As far as our kennel license and insurance certificate state, we are a boarding facility for dogs.
However we don’t see it that way.
We see ourselves as an alternate family home for your dog; somewhere he can come where everyone knows him, loves him, fulfil his needs but most importantly ‘sees him’.
Think ‘Cheers’ Bar in Boston, where ‘everybody knows your name’- but for four legged folk!
The days at DD are big on physical and mental activity, with hunting, playing, chasing, swimming, splashing in the mud spa, climbing trees (yes, we have guests who think they’re bloody lumberjacks!😂) and trying to persuade, or trick, Aunty Kris, Me, Uncle Doug, Aunty Jeannie, Aunty Bree or Aunty Shalaina into giving them scraps while all that delicious meat is cooking.
That’s hard work, people....you don’t even KNOW how hard it is to look cute, create diversions and beg at the same time.
So, purposefully, night times are a time of winding down, getting the heart rate nice and slow and even, and taking the time to connect with each and every dog in a way that is meaningful and pleasing to them.
After dinner, everyone needs to settle for an hour and a half to let their meal digest; one of the known cases of bloat is too much activity on a full stomach and so we don’t allow anyone to do anything other than rest after meals.

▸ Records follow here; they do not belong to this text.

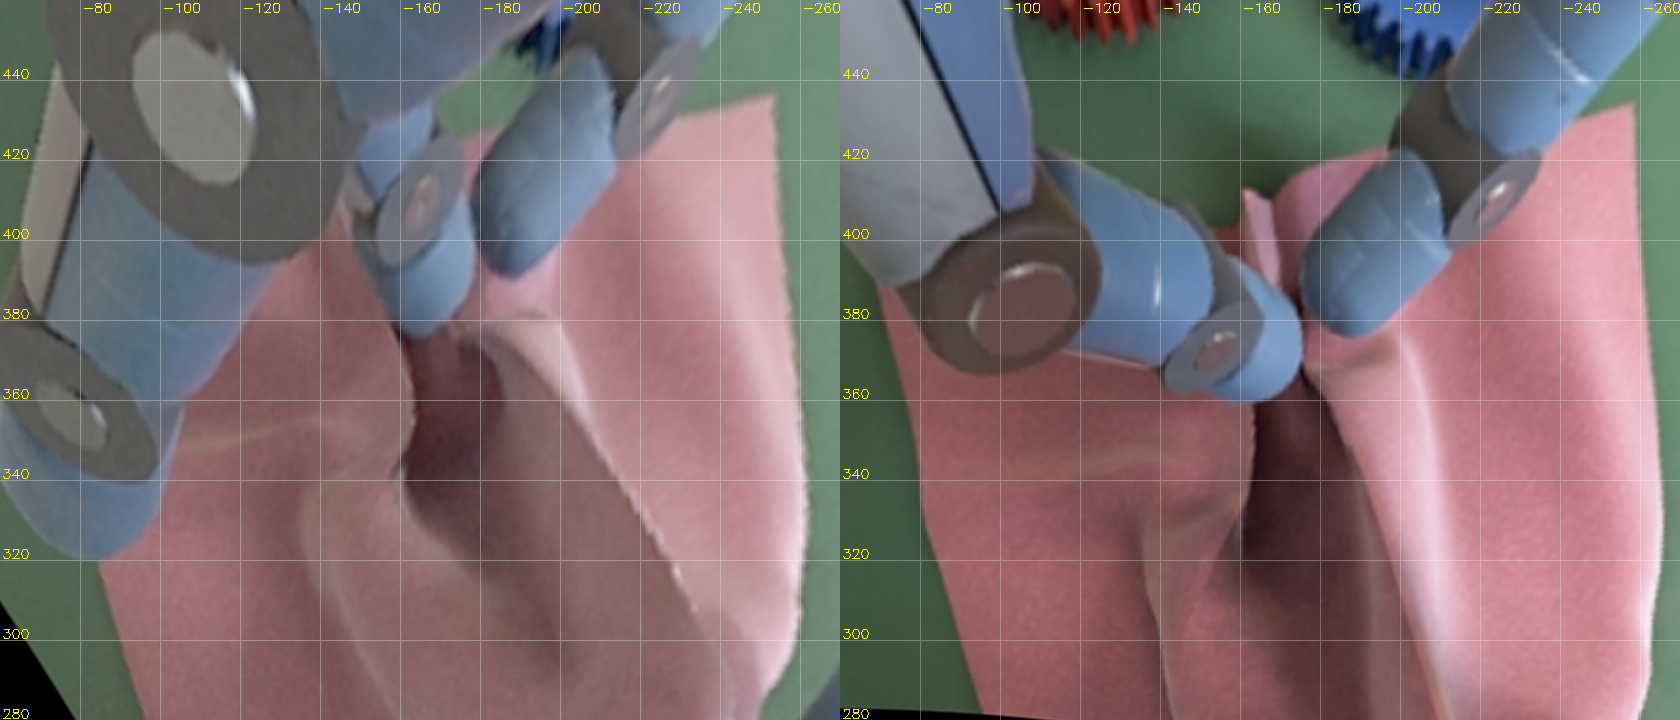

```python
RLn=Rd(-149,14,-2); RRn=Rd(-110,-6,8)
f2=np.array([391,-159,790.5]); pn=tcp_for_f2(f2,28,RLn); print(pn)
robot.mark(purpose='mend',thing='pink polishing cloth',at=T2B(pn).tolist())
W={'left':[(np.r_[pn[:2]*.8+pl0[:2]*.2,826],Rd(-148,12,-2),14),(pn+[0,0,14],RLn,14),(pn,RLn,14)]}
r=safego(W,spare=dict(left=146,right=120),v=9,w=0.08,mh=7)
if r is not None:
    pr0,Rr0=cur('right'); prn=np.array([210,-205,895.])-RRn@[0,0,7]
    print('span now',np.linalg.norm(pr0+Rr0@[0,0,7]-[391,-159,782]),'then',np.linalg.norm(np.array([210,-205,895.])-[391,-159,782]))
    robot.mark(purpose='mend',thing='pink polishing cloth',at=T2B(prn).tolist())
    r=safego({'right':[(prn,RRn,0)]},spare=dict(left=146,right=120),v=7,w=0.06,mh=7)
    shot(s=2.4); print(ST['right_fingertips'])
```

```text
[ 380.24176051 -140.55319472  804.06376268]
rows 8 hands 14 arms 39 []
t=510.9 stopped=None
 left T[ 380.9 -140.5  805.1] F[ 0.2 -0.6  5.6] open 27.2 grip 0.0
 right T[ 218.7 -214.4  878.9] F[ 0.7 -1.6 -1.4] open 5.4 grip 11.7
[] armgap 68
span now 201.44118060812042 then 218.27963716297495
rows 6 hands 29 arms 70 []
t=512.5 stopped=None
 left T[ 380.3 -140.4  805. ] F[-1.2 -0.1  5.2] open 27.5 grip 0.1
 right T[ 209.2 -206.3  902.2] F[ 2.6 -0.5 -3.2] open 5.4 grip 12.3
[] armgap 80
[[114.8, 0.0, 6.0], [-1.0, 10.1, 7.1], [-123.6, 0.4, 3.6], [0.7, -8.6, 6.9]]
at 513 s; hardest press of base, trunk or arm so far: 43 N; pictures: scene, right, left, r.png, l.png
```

Then, we let the dogs out into the top yards only, and the first thing we do, after everyone’s ‘cleared a log jam from the Hershey Highway’ 🤣...... is pick up a brush.
We brush every dog at the end of every day.

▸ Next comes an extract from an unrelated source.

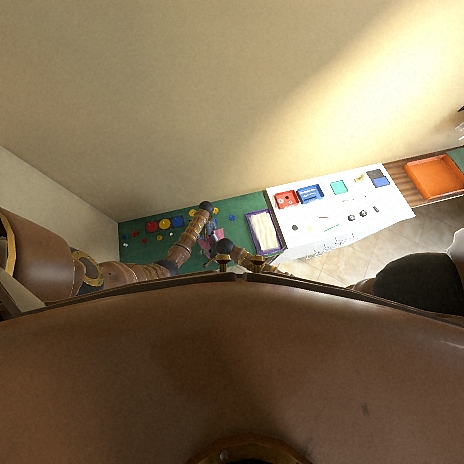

This is not just to get rid of tangles and burrs, this is about connection..... a time when we get to put our hands on the dog, look into their eyes as the brushing action gently increases blood flow, and whisper sweet nothings in their ears.
Some dogs don’t really like being brushed, and that’s fine.
Cooper Bosso, one of my favorite all time clients, is fine now with being brushed, but for the first five years that he was part of our DD family he’d be like ‘Ain’t happenin’ girlie’.
So, instead, we would massage his back and his chest, long slow rhythmic movements where he’d lean into our knees and say ‘Yeah, right there, that’s it, oooh you missed a spot, do it again’. He loves his ears being massaged and so, while we massage everyone’s ears every day, Cooper trades some of his brush time for extra ear time.
Fine by us.
Someone, a very wise woman, once told me that really, when it comes down to it, all any of us REALLY cares about is that ‘someone gives a sh*t about us.’
Never truer words spoken when it comes to your dog.
It doesn’t matter what you are doing, but every dog wants and needs to be singled out for special attention, a time when the world stands still for you and her, where she’s the only thing that matters and she is seen and heard.
Even the dogs who are playing softly in the yard with their friends get called away from play for a short time so that we can connect with them in this fashion.
It’s the most important thing that we do.
When the dogs have all been attended to, and everyone is ready for bed, we put them all up, normally at around 10pm. Then, we freshen up all of the water bowls in every room, or put clean water bowls in for the bearded dogs who insist on bringing all of Dingly Dell into the house on their whiskers and dump it in the water bowl as they drink. If you’ve ever seen the adorable ‘F*cknutz’ Charlie, I don’t mind telling you her water bowl looks like chocolate soup every two hours!
Then we go round and plump up the beds, straighten out the throws and cushions and make sure that everyone has the right kind of sleeping surface for them.
Kira Sue the Husky hates being on a dog bed and always prefers a harder surface, so we provide cushioned mats for her as we don't want her joints to be compromised.
Tony the German Shepherd, who has won over everyone’s heart with his incredible victory overcoming neurological issues that left him with ‘spaghetti legs’, well, Tony insists on climbing on a leather couch...because now he can and he likes to show off.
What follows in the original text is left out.